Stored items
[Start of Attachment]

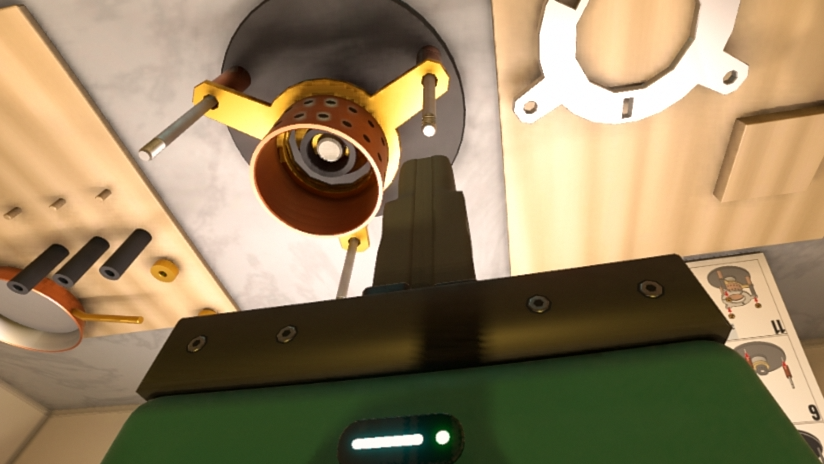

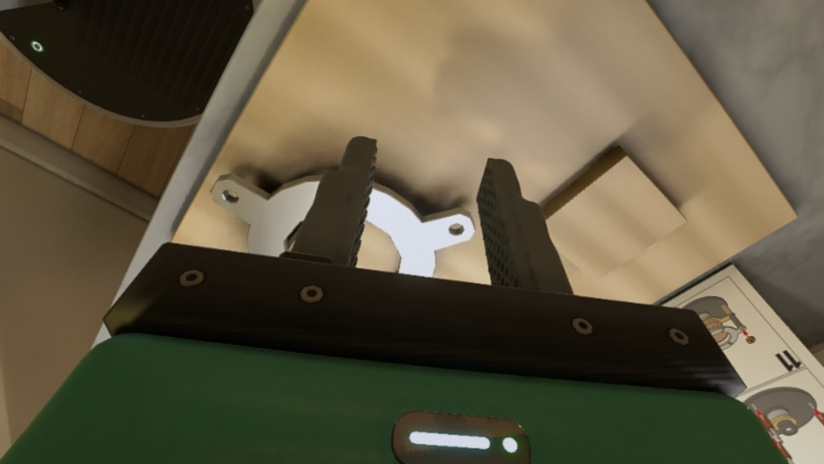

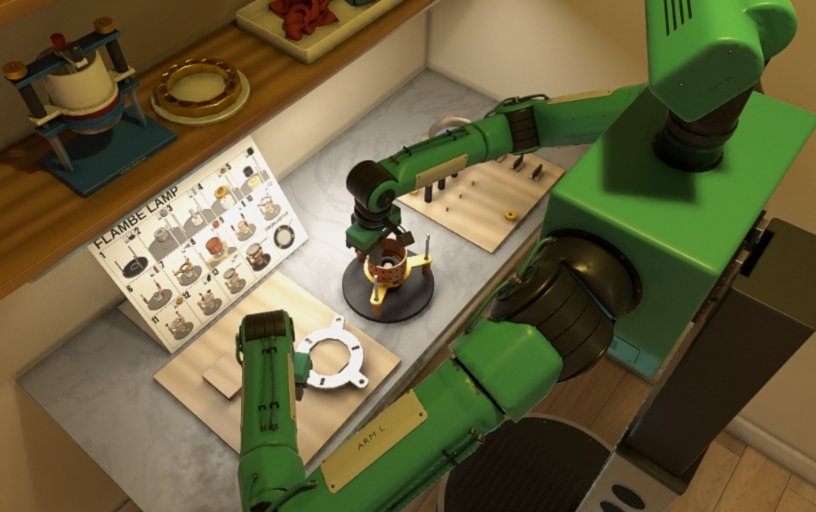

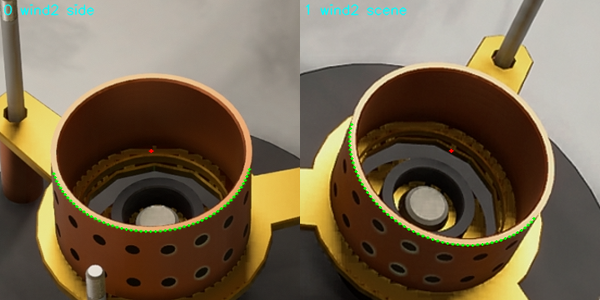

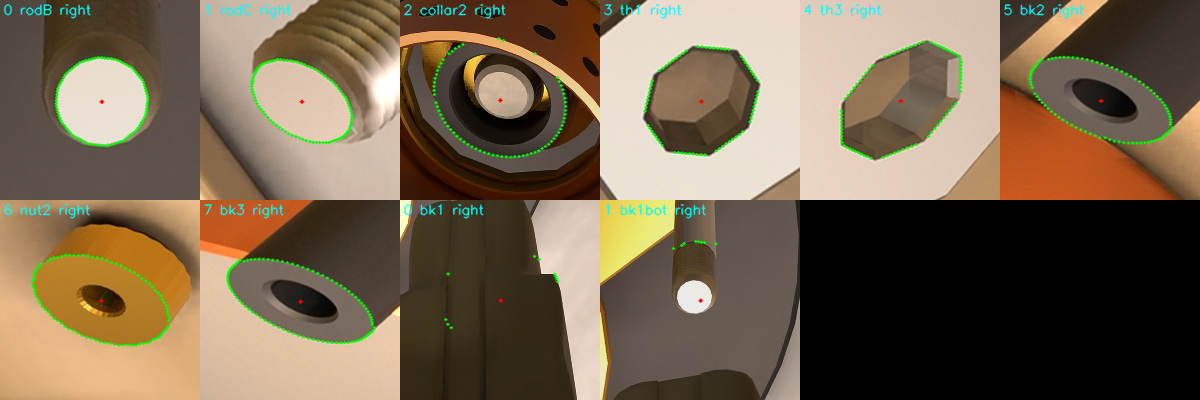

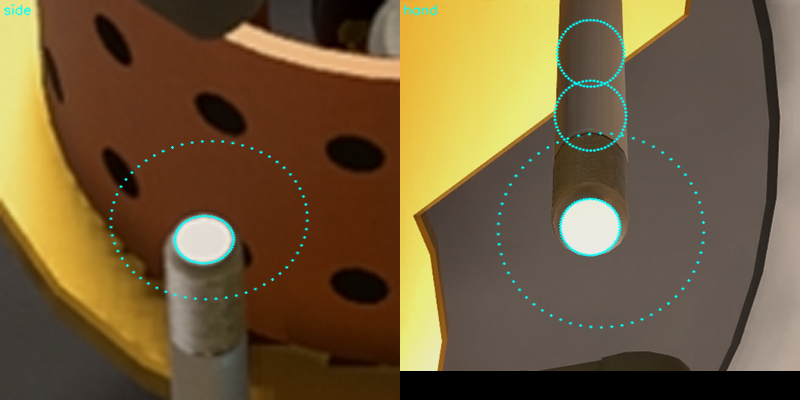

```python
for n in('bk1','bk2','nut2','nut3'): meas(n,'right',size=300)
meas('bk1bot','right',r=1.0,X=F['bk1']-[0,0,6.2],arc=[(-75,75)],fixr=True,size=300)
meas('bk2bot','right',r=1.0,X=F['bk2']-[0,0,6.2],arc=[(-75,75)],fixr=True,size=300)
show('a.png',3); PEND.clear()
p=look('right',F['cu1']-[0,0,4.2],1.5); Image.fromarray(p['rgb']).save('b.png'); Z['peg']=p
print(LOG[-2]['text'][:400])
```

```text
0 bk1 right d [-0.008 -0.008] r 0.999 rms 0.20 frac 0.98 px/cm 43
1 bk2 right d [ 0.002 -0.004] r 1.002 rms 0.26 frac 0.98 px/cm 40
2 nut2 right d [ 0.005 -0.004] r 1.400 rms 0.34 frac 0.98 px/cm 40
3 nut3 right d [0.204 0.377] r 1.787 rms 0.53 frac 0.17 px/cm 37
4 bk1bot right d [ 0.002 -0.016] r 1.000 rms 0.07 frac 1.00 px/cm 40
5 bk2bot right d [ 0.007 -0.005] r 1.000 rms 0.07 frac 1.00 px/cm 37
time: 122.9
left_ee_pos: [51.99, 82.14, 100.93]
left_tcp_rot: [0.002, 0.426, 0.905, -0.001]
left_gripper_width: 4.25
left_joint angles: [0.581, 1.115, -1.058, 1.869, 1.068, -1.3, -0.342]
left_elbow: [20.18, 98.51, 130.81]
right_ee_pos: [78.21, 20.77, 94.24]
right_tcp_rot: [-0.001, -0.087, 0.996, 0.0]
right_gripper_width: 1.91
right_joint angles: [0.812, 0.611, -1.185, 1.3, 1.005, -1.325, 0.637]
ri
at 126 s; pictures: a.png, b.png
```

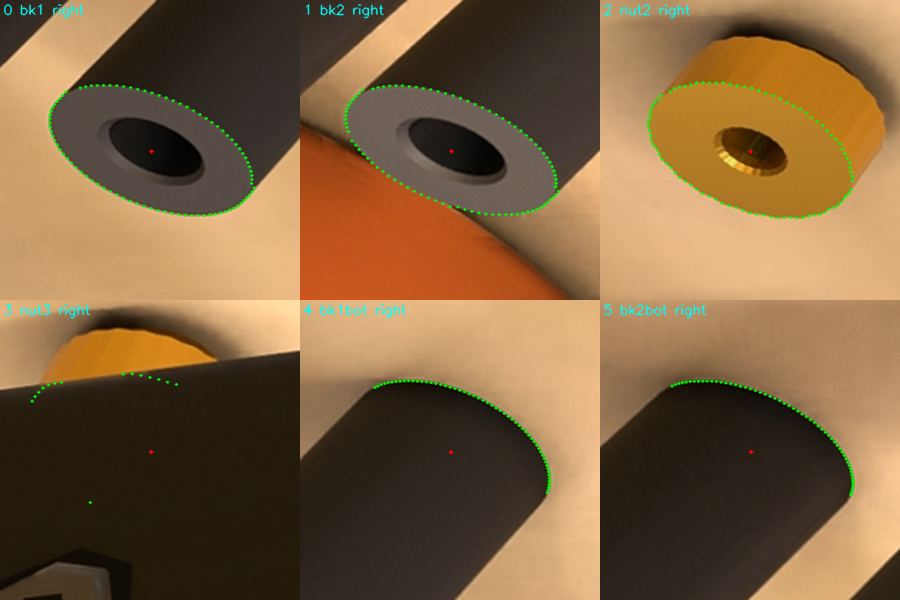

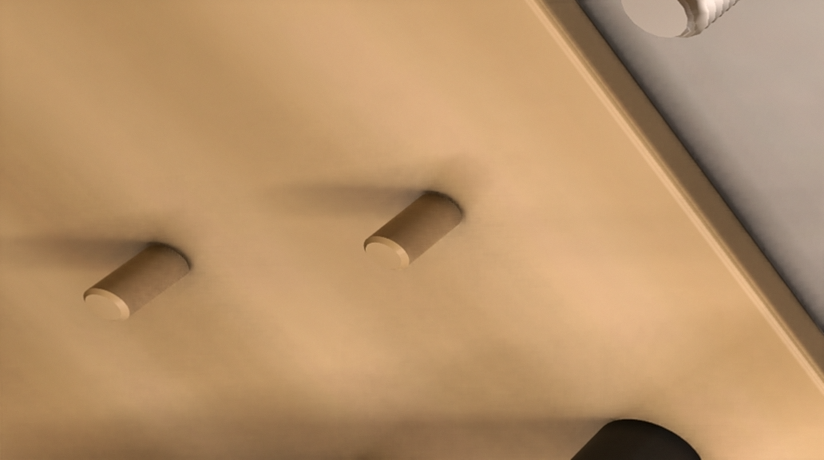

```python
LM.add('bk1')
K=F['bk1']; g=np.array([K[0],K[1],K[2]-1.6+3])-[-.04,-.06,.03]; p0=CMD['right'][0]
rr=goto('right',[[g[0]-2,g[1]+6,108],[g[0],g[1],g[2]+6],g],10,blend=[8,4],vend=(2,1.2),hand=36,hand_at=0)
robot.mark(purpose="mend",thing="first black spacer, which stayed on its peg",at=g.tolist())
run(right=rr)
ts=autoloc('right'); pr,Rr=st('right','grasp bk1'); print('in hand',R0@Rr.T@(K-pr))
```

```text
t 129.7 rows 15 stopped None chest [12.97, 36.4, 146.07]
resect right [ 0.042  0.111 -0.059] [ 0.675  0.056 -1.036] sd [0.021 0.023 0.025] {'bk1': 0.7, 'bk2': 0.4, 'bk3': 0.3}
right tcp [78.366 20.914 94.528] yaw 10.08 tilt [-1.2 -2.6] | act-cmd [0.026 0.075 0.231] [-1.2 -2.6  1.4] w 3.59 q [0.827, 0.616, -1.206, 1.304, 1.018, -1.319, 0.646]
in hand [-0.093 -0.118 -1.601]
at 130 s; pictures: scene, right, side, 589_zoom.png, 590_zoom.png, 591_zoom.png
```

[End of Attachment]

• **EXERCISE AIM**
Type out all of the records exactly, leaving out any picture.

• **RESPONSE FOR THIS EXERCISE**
```python
for n in('bk1','bk2','nut2','nut3'): meas(n,'right',size=300)
meas('bk1bot','right',r=1.0,X=F['bk1']-[0,0,6.2],arc=[(-75,75)],fixr=True,size=300)
meas('bk2bot','right',r=1.0,X=F['bk2']-[0,0,6.2],arc=[(-75,75)],fixr=True,size=300)
show('a.png',3); PEND.clear()
p=look('right',F['cu1']-[0,0,4.2],1.5); Image.fromarray(p['rgb']).save('b.png'); Z['peg']=p
print(LOG[-2]['text'][:400])
```

```text
0 bk1 right d [-0.008 -0.008] r 0.999 rms 0.20 frac 0.98 px/cm 43
1 bk2 right d [ 0.002 -0.004] r 1.002 rms 0.26 frac 0.98 px/cm 40
2 nut2 right d [ 0.005 -0.004] r 1.400 rms 0.34 frac 0.98 px/cm 40
3 nut3 right d [0.204 0.377] r 1.787 rms 0.53 frac 0.17 px/cm 37
4 bk1bot right d [ 0.002 -0.016] r 1.000 rms 0.07 frac 1.00 px/cm 40
5 bk2bot right d [ 0.007 -0.005] r 1.000 rms 0.07 frac 1.00 px/cm 37
time: 122.9
left_ee_pos: [51.99, 82.14, 100.93]
left_tcp_rot: [0.002, 0.426, 0.905, -0.001]
left_gripper_width: 4.25
left_joint angles: [0.581, 1.115, -1.058, 1.869, 1.068, -1.3, -0.342]
left_elbow: [20.18, 98.51, 130.81]
right_ee_pos: [78.21, 20.77, 94.24]
right_tcp_rot: [-0.001, -0.087, 0.996, 0.0]
right_gripper_width: 1.91
right_joint angles: [0.812, 0.611, -1.185, 1.3, 1.005, -1.325, 0.637]
ri
at 126 s; pictures: a.png, b.png
```



```python
LM.add('bk1')
K=F['bk1']; g=np.array([K[0],K[1],K[2]-1.6+3])-[-.04,-.06,.03]; p0=CMD['right'][0]
rr=goto('right',[[g[0]-2,g[1]+6,108],[g[0],g[1],g[2]+6],g],10,blend=[8,4],vend=(2,1.2),hand=36,hand_at=0)
robot.mark(purpose="mend",thing="first black spacer, which stayed on its peg",at=g.tolist())
run(right=rr)
ts=autoloc('right'); pr,Rr=st('right','grasp bk1'); print('in hand',R0@Rr.T@(K-pr))
```

```text
t 129.7 rows 15 stopped None chest [12.97, 36.4, 146.07]
resect right [ 0.042  0.111 -0.059] [ 0.675  0.056 -1.036] sd [0.021 0.023 0.025] {'bk1': 0.7, 'bk2': 0.4, 'bk3': 0.3}
right tcp [78.366 20.914 94.528] yaw 10.08 tilt [-1.2 -2.6] | act-cmd [0.026 0.075 0.231] [-1.2 -2.6  1.4] w 3.59 q [0.827, 0.616, -1.206, 1.304, 1.018, -1.319, 0.646]
in hand [-0.093 -0.118 -1.601]
at 130 s; pictures: scene, right, side, 589_zoom.png, 590_zoom.png, 591_zoom.png
```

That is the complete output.